Stefania Bril e o livro fotográfico
Aproximações críticas
Livros em exibição
SANTILLI, Marcos. Madeira-Mamoré: imagem e memória. São Paulo: Villares, 1987. 30 x 22 cm
Texto de Stefania Bril
Um álbum revive as aventuras da Madeira-Mamoré
O Estado de S. Paulo, 9 de dezembro de 1988
O livro é feito de imagens… e palavras. “Os negros não serão contratados” — é 1878, as antigas leis de escravidão ainda valem no Brasil e a proposta da Companhia Nacional Boliviana de Navegação, empresa de cidadãos empreendedores dos Estados Unidos, de levar como força braçal os trabalhadores negros livres fica rechaçada pelo ministro brasileiro. Insustentável, por enquanto. (Notícia extraída do New York Herald de 1878, citada no livro de Marcos Santilli, Madeira-Mamoré).
É o resultado de dez anos de trabalho, milhares de quilômetros percorridos. Fruto de uma pesquisa profunda: informações recortadas dentro de textos, informações colhidas pelo fotógrafo Marcos Santilli e sua mulher Marlui Miranda, através dos depoimentos dos antigos ferroviários. História vivida. As fotos prendem e emocionam; informam, também, e muito. O fotógrafo optou por não apenas reportar, mas viver a aventura da Estrada de Ferro Madeira-Mamoré. Criou raízes lá em Rondônia, onde agora todos tentam desenraizar tudo. É só através de um coexistir lento, amigo e apaixonado que se consegue captar o hoje e ressuscitar o ontem: imagens feitas de cheiros e cores, de luz e… silêncio.
Marcos Santilli deixa o leitor penetrar no seu livro-mundo: sentir o cheiro de água, a brisa das ondas, o ouro do sol, o verde da mata: passa-se o dedo na imagem para apalpar a textura de uma velha locomotiva e parece que o papel couché do livro se torna, de repente, áspero.
Depois, caminha-se pelas casas e as pessoas, e quem penetra é o agora e o passado, aquele dependurado lá, na parede.
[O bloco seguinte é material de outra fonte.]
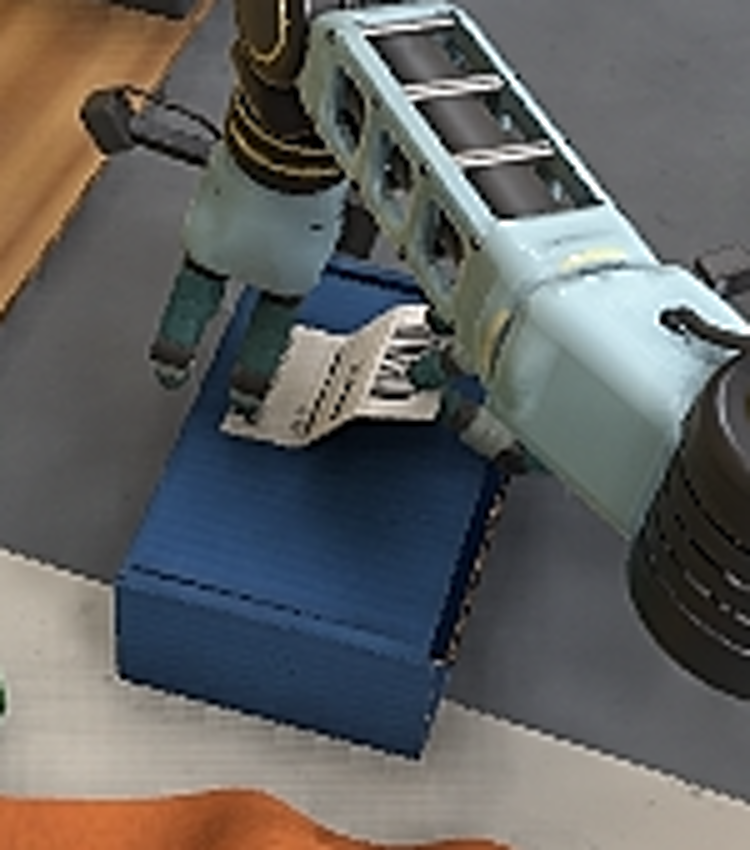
Fotografias que envolvem pela magia do tempo. Ontem o rosto era liso, o olhar voltado para o futuro, curioso. Hoje são as rugas que falam, elas sabem tanto e não se cansam de contar. É só querer ouvir, Marcos e Marlui são olhar e ouvido, só. Mas a viagem não acabou. Os novos ferroviários estão lá, nos postos. Reativando a ferrovia, reativando os sonhos, azuis e dourados, como o é a cor do rosto negro do ferroviário Silas Shockness. Trabalhando agora. O fotógrafo está ao lado, fazendo o seu trabalho. Escrevendo imagens.